Dois ou três homens à paisana abordam turistas, mostram distintivos falsos de polícia e alegam estar conduzindo uma 'verificação de rotina de drogas' ou 'investigação de dinheiro falso'. Eles pedem para ver sua carteira e passaporte. Durante a inspeção, eles trocam dinheiro, escondem cartões ou simplesmente embolsam itens e devolvem uma carteira 'inspecionada' com conteúdos faltando. Uma variação: eles primeiro avisam que 'policiais falsos estão operando na área' e oferecem verificar se seu dinheiro é genuíno — então o roubam eles mesmos.
- A polícia argentina real nunca realiza inspeções aleatórias de carteiras ou passaportes em turistas na rua — nunca.
- Não entregue sua carteira, passaporte ou dinheiro a ninguém alegando ser polícia na rua.
- Se abordado, diga calmamente: 'Vou felizmente ir com você à delegacia mais próxima' (Vamos a la comisaría). Oficiais genuínos não objetarão; golpistas sairão imediatamente.
- Se se sentir inseguro, entre em qualquer loja, café ou hotel e peça ao pessoal para chamar a polícia.
O Aeroporto Internacional de Ezeiza é um ponto quente conhecido para touts de táxi não oficiais que abordam chegadas com preços inflacionados e, em alguns casos, foram ligados a sequestros expressos onde passageiros foram levados a ATMs e forçados a sacar dinheiro. Nas ruas de Buenos Aires, táxis 'piratas' não oficiais (remises sem registro adequado) cobram a mais e em alguns casos adulteram o troco. A 'troca rápida de moeda' — receber troco que parece correto mas contém notas antigas inválidas — ocorre em táxis.
- Em Ezeiza: use apenas o ônibus oficial Tienda León (para Madero ou Retiro) ou reserve uma transferência pré-paga através do balcão oficial de transferências aeroportuárias dentro das chegadas. Nunca aceite ofertas de ninguém no salão de chegadas.
- Em Buenos Aires: use Cabify, InDrive ou Uber — todos funcionam de forma confiável, mostram preços antecipados e eliminam disputas de dinheiro.
- Se precisar usar um táxi de rua, pegue apenas Rádio Táxis preto e amarelo chamados por telefone ou app — nunca pare um na rua em áreas desconhecidas.
- Verifique o troco cuidadosamente antes de o motorista de táxi sair — notas antigas de ARS que não são mais legais parecem semelhantes às atuais.

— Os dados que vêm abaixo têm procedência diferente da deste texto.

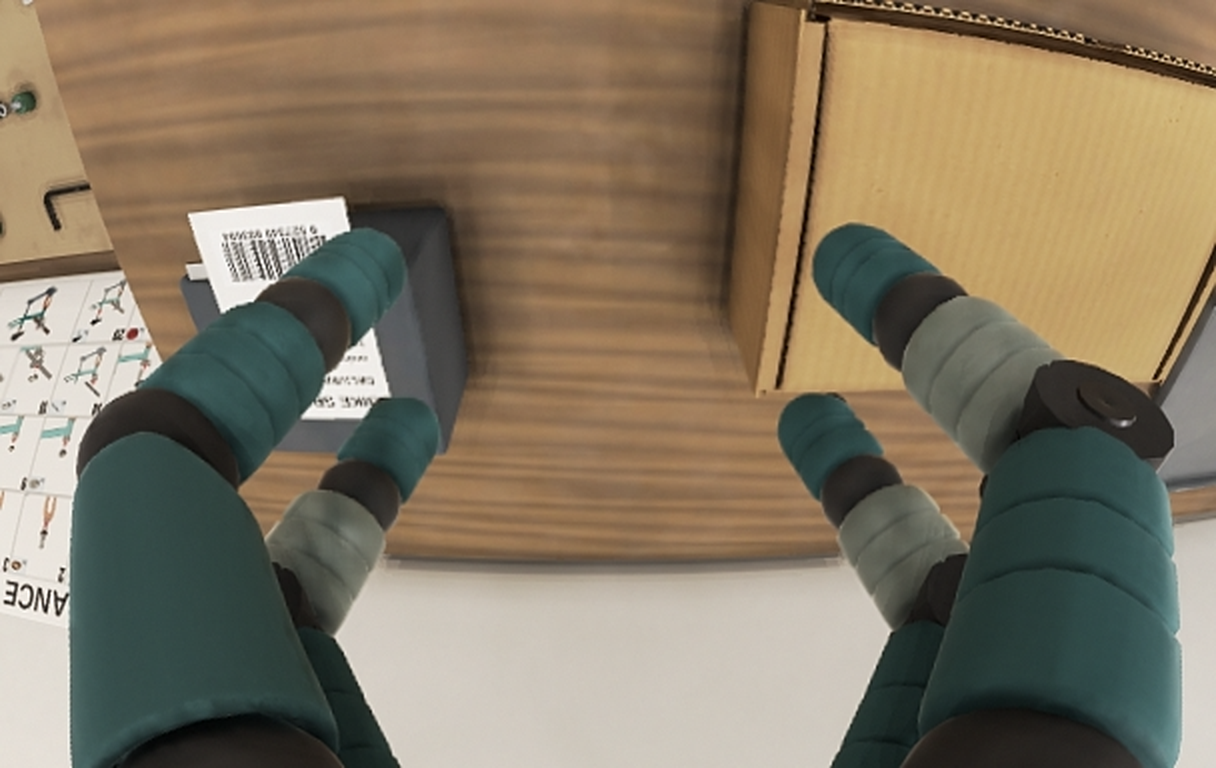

ATMs de rua na Argentina têm um problema significativo de skimming de cartões e espionagem de ombro. 'Estranhos prestativos' rondam perto de ATMs e oferecem assistência — então observam seu PIN ou distraem você enquanto um cúmplice pega seu cartão. Dispositivos de clonagem de cartões (skimmers) foram encontrados em ATMs em áreas cheias de turistas. Em alguns casos, um golpista 'acidentalmente' esbarra em você enquanto você saca dinheiro, fazendo você derrubar notas que eles ajudam a 'coletar' — guardando algumas no processo.
- Use ATMs dentro de agências bancárias durante o horário de expediente — nunca ATMs de rua isolados, particularmente à noite.
- Cubra o teclado com a outra mão ao digitar seu PIN — toda vez.
- Recuse todas as ofertas de 'ajuda' em ATMs de qualquer um próximo — ignore quem falar com você enquanto estiver na máquina.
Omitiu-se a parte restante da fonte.